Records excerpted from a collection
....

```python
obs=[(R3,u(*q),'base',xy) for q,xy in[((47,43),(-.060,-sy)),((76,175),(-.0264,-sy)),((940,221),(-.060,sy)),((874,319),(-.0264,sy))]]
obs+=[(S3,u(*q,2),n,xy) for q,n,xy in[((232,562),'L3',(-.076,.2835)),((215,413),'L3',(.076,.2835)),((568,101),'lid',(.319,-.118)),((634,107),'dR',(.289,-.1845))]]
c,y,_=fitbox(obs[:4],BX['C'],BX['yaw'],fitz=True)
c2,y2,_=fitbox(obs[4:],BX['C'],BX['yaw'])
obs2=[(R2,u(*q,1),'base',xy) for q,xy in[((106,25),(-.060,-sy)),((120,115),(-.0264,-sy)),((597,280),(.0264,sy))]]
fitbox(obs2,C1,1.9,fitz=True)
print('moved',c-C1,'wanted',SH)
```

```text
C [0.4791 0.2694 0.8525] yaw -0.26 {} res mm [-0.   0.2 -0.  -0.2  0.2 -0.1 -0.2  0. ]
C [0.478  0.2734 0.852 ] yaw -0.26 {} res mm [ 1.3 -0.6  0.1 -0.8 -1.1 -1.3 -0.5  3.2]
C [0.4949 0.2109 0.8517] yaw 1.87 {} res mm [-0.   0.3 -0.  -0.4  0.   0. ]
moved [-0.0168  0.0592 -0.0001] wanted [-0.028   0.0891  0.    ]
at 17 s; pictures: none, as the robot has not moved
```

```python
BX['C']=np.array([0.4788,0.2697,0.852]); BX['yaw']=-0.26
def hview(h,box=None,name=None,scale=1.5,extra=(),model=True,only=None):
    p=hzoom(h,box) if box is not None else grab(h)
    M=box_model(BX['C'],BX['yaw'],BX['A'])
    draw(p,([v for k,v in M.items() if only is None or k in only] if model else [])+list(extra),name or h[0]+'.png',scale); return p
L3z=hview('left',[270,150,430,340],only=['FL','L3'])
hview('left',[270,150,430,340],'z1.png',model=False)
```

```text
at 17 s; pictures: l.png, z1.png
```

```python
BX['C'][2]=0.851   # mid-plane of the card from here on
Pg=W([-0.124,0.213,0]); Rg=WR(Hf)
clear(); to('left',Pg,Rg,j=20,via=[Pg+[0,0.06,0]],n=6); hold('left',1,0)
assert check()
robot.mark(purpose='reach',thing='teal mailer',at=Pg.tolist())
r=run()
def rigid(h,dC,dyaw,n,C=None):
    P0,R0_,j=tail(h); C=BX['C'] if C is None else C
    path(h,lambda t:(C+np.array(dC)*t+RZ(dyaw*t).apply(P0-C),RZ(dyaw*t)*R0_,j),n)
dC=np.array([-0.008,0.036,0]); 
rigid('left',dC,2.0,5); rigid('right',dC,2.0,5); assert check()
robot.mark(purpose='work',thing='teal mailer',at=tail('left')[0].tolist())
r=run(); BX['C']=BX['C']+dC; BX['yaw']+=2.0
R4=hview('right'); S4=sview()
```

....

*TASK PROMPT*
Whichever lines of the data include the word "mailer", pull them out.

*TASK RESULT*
robot.mark(purpose='reach',thing='teal mailer',at=Pg.tolist())
robot.mark(purpose='work',thing='teal mailer',at=tail('left')[0].tolist())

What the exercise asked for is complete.